A boa notícia tem sido o aparecimento de alguns jovens produtores com vontade de fazer vinhos diferentes. É o caso de Miguel Queimado (Vale dos Ares) e de Joana Santiago (Quinta de Santiago). Miguel Queimado salienta também a existência de cada vez mais enólogos e produtores de fora da região que estão a fazer Alvarinho em Monção-Melgaço com parceiros locais. Luís Seabra e Márcio Lopes são dois exemplos. “Está é uma dinâmica que não existia”, sublinha.

Outra boa notícia é o interesse do grupo Symington, o líder das categorias especiais de vinho do Porto, em investir em Monção-Melgaço. A empresa tem andado a estudar várias possibilidades. Se o investimento se concretizar, a região poderá tornar-se ainda mais exclusiva e apetecível - e também mais cara, claro. A atenção mediática que os Symington irão trazer será grande.

Não deixa de ser curioso que os Symington queiram investir na sub-região do Alvarinho e a Aveleda e a Sogrape, as duas maiores empresas da região, continuem sem qualquer vinha em Monção-Melgaço. O grande operador continua a ser a Adega Cooperativa de Monção. É a decisão da cooperativa que determina o preço das uvas em cada vindima.

Nenhuma outra empresa vinícola tem tanto impacto na economia Especial Vinhos regional como a Cooperativa O seu vinho ícone, o Muralhas, continua a ser um fenómeno de vendas (apesar de ser um branco de volume que não leva só Alvarinho) e o Deu la deu, um 100% Alvarinho, é uma marca consistente. O seu Alvarinho Deu la deu Premium 2015 acaba, de resto, de ser eleito um dos melhores varietais brancos do país, no Concurso Vinhos de Portugal (o outro foi o Aveleda). O enólogo da Adega de Monção, Fernando Moura, é um dos grandes artíficies da casta Alvarinho. E a actual direcção tem renovado e feito crescer ainda mais a cooperativa, ao ponto de no ano passado ter alcançado um novo recorde vendas (14,5 milhões de euros).

O domínio da Adega de Monção acaba, no entanto e ironicamente, por limitar a entrada de novos operadores, por falta de uvas disponíveis. Isso pode explicar a aposta que alguns produtores consagrados têm feito na plantação e aquisição de vinhas. Anselmo Mendes, por exemplo, já possui 47 hectares de Alvarinho, o que faz dele o maior proprietário desta casta da região.

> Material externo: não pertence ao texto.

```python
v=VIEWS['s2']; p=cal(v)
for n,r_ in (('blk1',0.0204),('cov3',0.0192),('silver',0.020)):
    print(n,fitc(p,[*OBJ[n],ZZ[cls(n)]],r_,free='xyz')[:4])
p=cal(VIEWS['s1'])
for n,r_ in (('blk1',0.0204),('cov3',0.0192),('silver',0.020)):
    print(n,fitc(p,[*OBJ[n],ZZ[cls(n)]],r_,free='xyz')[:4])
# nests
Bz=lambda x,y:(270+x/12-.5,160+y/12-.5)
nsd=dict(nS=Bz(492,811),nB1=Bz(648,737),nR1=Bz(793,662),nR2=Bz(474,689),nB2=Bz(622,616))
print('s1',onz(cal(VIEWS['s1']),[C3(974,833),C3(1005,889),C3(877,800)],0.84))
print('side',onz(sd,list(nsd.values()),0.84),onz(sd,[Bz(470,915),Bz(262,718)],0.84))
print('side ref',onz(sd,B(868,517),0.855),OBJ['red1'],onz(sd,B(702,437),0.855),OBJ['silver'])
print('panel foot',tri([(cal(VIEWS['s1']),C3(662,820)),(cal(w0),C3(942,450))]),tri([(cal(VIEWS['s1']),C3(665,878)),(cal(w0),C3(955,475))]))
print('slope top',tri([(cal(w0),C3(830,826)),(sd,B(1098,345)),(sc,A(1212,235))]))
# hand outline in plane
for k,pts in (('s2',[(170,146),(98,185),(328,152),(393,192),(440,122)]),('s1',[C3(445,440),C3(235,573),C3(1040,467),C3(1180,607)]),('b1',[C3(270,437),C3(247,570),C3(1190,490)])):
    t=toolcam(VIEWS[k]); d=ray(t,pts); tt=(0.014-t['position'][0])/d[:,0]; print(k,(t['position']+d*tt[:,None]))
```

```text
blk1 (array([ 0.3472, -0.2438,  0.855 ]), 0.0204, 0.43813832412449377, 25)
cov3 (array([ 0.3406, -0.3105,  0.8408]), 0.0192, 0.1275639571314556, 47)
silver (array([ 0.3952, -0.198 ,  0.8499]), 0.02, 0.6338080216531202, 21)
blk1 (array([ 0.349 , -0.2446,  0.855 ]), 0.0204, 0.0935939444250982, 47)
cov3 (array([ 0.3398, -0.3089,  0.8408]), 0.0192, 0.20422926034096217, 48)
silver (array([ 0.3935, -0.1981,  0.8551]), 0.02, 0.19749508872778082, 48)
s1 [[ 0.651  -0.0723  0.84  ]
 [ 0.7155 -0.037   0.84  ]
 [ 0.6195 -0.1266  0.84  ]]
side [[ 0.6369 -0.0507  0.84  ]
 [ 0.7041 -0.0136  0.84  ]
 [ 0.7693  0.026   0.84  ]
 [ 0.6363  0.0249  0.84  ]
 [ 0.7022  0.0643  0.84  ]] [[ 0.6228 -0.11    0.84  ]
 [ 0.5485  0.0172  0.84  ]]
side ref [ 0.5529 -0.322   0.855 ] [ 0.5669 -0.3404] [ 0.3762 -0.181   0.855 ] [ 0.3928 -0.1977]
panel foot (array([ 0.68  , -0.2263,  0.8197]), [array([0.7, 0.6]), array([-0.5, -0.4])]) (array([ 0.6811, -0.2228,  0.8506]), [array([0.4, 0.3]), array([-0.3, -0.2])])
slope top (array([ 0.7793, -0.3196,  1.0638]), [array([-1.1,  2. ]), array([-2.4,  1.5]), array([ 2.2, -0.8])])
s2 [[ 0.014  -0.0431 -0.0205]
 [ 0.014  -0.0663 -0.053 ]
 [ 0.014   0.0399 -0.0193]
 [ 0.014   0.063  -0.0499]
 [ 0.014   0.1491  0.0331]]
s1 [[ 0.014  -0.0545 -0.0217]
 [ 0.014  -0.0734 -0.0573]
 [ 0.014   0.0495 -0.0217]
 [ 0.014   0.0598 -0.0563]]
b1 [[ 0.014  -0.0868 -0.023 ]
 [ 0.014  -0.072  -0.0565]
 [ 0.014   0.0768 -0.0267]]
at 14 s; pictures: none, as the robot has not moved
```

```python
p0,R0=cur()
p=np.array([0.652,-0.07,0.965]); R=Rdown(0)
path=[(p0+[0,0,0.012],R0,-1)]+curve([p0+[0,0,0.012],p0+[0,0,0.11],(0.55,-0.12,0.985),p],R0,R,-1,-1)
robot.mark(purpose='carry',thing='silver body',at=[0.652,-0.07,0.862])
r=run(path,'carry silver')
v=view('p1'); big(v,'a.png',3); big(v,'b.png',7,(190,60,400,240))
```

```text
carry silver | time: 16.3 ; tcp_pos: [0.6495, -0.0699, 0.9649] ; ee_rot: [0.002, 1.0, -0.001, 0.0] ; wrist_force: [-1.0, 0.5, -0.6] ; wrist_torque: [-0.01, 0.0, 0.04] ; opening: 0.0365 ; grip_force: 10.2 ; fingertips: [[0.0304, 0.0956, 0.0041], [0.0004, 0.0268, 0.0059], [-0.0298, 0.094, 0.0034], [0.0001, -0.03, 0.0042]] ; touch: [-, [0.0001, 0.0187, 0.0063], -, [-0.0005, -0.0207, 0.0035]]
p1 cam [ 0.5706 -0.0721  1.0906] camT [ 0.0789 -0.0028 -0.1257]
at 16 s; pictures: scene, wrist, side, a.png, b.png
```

Actualmente, Anselmo Mendes produz quase tanto vinho estreme de Alvarinho como a própria Adega de Monção. No conjunto das suas diferentes marcas, enche cerca de 400 mil garrafas. Só na Suécia, vende perto de 150 mil garrafas com a marca Contacto. Em volume, apenas deverá perder para a Quintas de Melgaço, embora esta empresa engarrafe sobretudo para grandes superfícies. Estes vinhos de marcas brancas podem gerar muito dinheiro e têm a sua importância, mas acrescentam pouco prestígio à casta e à região.

Produtores e marcas que têm acrescentado valor e prestígio ao Alvarinho e a Monção-Melgaço ainda se contam pelos dedos. Tirando a Adega Cooperativa de Monção, Anselmo Mendes, a Quinta do Soalheiro e alguns projectos mais novos como os citados Vale dos Ares e Quinta de Santiago, sobram o Palácio da Brejoeira, a Provam, a Quinta do Regueiro, a Quinta do Reguengo, a Quinta da Pedra, Carlos Codesso (Dona Paterna) e pouco mais. Muito pouco para uma região que tem condições para fazer um dos melhores vinhos brancos do mundo.